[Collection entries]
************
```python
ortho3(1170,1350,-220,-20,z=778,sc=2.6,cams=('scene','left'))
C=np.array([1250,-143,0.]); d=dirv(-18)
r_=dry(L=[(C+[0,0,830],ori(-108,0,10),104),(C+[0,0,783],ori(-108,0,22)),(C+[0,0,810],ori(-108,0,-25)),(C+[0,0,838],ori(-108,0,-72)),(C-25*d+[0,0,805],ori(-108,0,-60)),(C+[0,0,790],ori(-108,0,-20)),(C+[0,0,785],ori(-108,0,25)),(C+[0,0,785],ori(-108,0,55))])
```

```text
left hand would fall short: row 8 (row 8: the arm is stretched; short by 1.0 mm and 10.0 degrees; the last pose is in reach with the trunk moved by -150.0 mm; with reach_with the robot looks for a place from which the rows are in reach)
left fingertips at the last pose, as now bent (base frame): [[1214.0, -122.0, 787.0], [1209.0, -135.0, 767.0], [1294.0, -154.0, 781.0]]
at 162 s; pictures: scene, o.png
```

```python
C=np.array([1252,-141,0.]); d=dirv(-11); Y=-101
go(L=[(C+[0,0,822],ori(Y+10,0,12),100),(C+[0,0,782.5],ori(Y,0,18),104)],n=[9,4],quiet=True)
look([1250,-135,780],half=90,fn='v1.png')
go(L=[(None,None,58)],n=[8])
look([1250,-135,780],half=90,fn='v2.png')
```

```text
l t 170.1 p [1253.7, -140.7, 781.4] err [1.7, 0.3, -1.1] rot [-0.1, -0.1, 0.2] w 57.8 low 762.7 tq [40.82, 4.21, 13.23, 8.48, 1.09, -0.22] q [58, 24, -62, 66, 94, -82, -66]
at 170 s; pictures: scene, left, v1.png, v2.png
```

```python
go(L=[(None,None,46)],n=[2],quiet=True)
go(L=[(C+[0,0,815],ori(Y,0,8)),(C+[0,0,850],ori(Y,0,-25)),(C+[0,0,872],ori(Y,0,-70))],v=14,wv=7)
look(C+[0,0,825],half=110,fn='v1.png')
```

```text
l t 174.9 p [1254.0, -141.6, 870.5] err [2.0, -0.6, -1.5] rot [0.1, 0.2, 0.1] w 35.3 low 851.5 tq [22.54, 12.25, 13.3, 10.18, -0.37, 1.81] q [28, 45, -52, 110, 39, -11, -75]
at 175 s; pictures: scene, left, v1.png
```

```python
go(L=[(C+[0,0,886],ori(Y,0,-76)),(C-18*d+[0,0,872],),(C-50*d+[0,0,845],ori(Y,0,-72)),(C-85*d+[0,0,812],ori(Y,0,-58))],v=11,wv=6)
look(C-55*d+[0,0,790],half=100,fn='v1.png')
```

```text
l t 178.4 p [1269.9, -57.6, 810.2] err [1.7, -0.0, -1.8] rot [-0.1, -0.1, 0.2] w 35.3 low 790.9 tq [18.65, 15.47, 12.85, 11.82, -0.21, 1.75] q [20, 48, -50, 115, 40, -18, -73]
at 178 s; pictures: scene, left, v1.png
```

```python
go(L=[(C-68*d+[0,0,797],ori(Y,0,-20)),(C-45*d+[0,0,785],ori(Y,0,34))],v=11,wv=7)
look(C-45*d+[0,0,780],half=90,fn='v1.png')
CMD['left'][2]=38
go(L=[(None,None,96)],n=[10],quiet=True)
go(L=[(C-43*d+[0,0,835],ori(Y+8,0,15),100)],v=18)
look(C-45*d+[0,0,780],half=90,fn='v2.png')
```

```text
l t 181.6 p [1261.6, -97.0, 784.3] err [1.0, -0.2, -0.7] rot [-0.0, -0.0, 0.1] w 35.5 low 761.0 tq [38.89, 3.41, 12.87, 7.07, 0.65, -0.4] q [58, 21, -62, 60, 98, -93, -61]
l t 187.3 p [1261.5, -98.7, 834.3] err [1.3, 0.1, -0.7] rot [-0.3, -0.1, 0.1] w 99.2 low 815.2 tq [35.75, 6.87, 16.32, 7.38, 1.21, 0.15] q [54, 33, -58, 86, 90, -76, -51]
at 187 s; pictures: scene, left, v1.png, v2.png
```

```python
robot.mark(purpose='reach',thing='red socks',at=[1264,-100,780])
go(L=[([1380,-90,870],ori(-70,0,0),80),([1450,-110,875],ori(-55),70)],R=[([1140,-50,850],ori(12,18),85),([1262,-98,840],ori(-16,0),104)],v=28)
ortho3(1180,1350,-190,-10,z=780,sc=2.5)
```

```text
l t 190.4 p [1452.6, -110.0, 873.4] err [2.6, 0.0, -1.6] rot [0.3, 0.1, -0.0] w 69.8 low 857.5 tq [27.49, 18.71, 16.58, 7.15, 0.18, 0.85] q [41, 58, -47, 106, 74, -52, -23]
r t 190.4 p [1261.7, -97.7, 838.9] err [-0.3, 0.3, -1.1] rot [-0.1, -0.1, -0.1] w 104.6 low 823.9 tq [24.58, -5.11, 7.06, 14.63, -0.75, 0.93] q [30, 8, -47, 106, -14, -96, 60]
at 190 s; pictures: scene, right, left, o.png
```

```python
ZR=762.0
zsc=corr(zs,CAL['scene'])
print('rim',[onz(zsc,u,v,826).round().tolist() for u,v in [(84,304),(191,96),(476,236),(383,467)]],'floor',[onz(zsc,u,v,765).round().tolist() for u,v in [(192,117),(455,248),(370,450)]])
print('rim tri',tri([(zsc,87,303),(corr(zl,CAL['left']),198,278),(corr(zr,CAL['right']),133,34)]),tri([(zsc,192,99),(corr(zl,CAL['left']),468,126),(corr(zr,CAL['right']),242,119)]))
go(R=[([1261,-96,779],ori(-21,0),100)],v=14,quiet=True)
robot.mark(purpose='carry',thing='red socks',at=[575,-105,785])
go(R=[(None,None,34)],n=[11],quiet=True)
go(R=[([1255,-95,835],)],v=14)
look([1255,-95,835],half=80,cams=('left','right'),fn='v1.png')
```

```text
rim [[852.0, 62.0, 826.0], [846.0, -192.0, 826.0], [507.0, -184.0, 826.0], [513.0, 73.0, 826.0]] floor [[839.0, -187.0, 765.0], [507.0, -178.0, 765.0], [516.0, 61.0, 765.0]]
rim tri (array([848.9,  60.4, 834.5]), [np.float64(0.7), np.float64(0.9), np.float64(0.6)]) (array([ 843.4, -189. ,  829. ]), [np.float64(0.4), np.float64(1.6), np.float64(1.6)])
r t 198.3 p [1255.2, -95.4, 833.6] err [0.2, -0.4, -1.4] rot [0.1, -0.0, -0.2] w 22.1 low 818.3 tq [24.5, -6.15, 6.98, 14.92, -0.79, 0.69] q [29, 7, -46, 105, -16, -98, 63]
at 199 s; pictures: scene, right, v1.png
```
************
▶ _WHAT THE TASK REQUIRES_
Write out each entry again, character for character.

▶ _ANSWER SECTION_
```python
ortho3(1170,1350,-220,-20,z=778,sc=2.6,cams=('scene','left'))
C=np.array([1250,-143,0.]); d=dirv(-18)
r_=dry(L=[(C+[0,0,830],ori(-108,0,10),104),(C+[0,0,783],ori(-108,0,22)),(C+[0,0,810],ori(-108,0,-25)),(C+[0,0,838],ori(-108,0,-72)),(C-25*d+[0,0,805],ori(-108,0,-60)),(C+[0,0,790],ori(-108,0,-20)),(C+[0,0,785],ori(-108,0,25)),(C+[0,0,785],ori(-108,0,55))])
```

```text
left hand would fall short: row 8 (row 8: the arm is stretched; short by 1.0 mm and 10.0 degrees; the last pose is in reach with the trunk moved by -150.0 mm; with reach_with the robot looks for a place from which the rows are in reach)
left fingertips at the last pose, as now bent (base frame): [[1214.0, -122.0, 787.0], [1209.0, -135.0, 767.0], [1294.0, -154.0, 781.0]]
at 162 s; pictures: scene, o.png
```

```python
C=np.array([1252,-141,0.]); d=dirv(-11); Y=-101
go(L=[(C+[0,0,822],ori(Y+10,0,12),100),(C+[0,0,782.5],ori(Y,0,18),104)],n=[9,4],quiet=True)
look([1250,-135,780],half=90,fn='v1.png')
go(L=[(None,None,58)],n=[8])
look([1250,-135,780],half=90,fn='v2.png')
```

```text
l t 170.1 p [1253.7, -140.7, 781.4] err [1.7, 0.3, -1.1] rot [-0.1, -0.1, 0.2] w 57.8 low 762.7 tq [40.82, 4.21, 13.23, 8.48, 1.09, -0.22] q [58, 24, -62, 66, 94, -82, -66]
at 170 s; pictures: scene, left, v1.png, v2.png
```

```python
go(L=[(None,None,46)],n=[2],quiet=True)
go(L=[(C+[0,0,815],ori(Y,0,8)),(C+[0,0,850],ori(Y,0,-25)),(C+[0,0,872],ori(Y,0,-70))],v=14,wv=7)
look(C+[0,0,825],half=110,fn='v1.png')
```

```text
l t 174.9 p [1254.0, -141.6, 870.5] err [2.0, -0.6, -1.5] rot [0.1, 0.2, 0.1] w 35.3 low 851.5 tq [22.54, 12.25, 13.3, 10.18, -0.37, 1.81] q [28, 45, -52, 110, 39, -11, -75]
at 175 s; pictures: scene, left, v1.png
```

```python
go(L=[(C+[0,0,886],ori(Y,0,-76)),(C-18*d+[0,0,872],),(C-50*d+[0,0,845],ori(Y,0,-72)),(C-85*d+[0,0,812],ori(Y,0,-58))],v=11,wv=6)
look(C-55*d+[0,0,790],half=100,fn='v1.png')
```

```text
l t 178.4 p [1269.9, -57.6, 810.2] err [1.7, -0.0, -1.8] rot [-0.1, -0.1, 0.2] w 35.3 low 790.9 tq [18.65, 15.47, 12.85, 11.82, -0.21, 1.75] q [20, 48, -50, 115, 40, -18, -73]
at 178 s; pictures: scene, left, v1.png
```

```python
go(L=[(C-68*d+[0,0,797],ori(Y,0,-20)),(C-45*d+[0,0,785],ori(Y,0,34))],v=11,wv=7)
look(C-45*d+[0,0,780],half=90,fn='v1.png')
CMD['left'][2]=38
go(L=[(None,None,96)],n=[10],quiet=True)
go(L=[(C-43*d+[0,0,835],ori(Y+8,0,15),100)],v=18)
look(C-45*d+[0,0,780],half=90,fn='v2.png')
```

```text
l t 181.6 p [1261.6, -97.0, 784.3] err [1.0, -0.2, -0.7] rot [-0.0, -0.0, 0.1] w 35.5 low 761.0 tq [38.89, 3.41, 12.87, 7.07, 0.65, -0.4] q [58, 21, -62, 60, 98, -93, -61]
l t 187.3 p [1261.5, -98.7, 834.3] err [1.3, 0.1, -0.7] rot [-0.3, -0.1, 0.1] w 99.2 low 815.2 tq [35.75, 6.87, 16.32, 7.38, 1.21, 0.15] q [54, 33, -58, 86, 90, -76, -51]
at 187 s; pictures: scene, left, v1.png, v2.png
```

```python
robot.mark(purpose='reach',thing='red socks',at=[1264,-100,780])
go(L=[([1380,-90,870],ori(-70,0,0),80),([1450,-110,875],ori(-55),70)],R=[([1140,-50,850],ori(12,18),85),([1262,-98,840],ori(-16,0),104)],v=28)
ortho3(1180,1350,-190,-10,z=780,sc=2.5)
```

```text
l t 190.4 p [1452.6, -110.0, 873.4] err [2.6, 0.0, -1.6] rot [0.3, 0.1, -0.0] w 69.8 low 857.5 tq [27.49, 18.71, 16.58, 7.15, 0.18, 0.85] q [41, 58, -47, 106, 74, -52, -23]
r t 190.4 p [1261.7, -97.7, 838.9] err [-0.3, 0.3, -1.1] rot [-0.1, -0.1, -0.1] w 104.6 low 823.9 tq [24.58, -5.11, 7.06, 14.63, -0.75, 0.93] q [30, 8, -47, 106, -14, -96, 60]
at 190 s; pictures: scene, right, left, o.png
```

```python
ZR=762.0
zsc=corr(zs,CAL['scene'])
print('rim',[onz(zsc,u,v,826).round().tolist() for u,v in [(84,304),(191,96),(476,236),(383,467)]],'floor',[onz(zsc,u,v,765).round().tolist() for u,v in [(192,117),(455,248),(370,450)]])
print('rim tri',tri([(zsc,87,303),(corr(zl,CAL['left']),198,278),(corr(zr,CAL['right']),133,34)]),tri([(zsc,192,99),(corr(zl,CAL['left']),468,126),(corr(zr,CAL['right']),242,119)]))
go(R=[([1261,-96,779],ori(-21,0),100)],v=14,quiet=True)
robot.mark(purpose='carry',thing='red socks',at=[575,-105,785])
go(R=[(None,None,34)],n=[11],quiet=True)
go(R=[([1255,-95,835],)],v=14)
look([1255,-95,835],half=80,cams=('left','right'),fn='v1.png')
```

```text
rim [[852.0, 62.0, 826.0], [846.0, -192.0, 826.0], [507.0, -184.0, 826.0], [513.0, 73.0, 826.0]] floor [[839.0, -187.0, 765.0], [507.0, -178.0, 765.0], [516.0, 61.0, 765.0]]
rim tri (array([848.9,  60.4, 834.5]), [np.float64(0.7), np.float64(0.9), np.float64(0.6)]) (array([ 843.4, -189. ,  829. ]), [np.float64(0.4), np.float64(1.6), np.float64(1.6)])
r t 198.3 p [1255.2, -95.4, 833.6] err [0.2, -0.4, -1.4] rot [0.1, -0.0, -0.2] w 22.1 low 818.3 tq [24.5, -6.15, 6.98, 14.92, -0.79, 0.69] q [29, 7, -46, 105, -16, -98, 63]
at 199 s; pictures: scene, right, v1.png
```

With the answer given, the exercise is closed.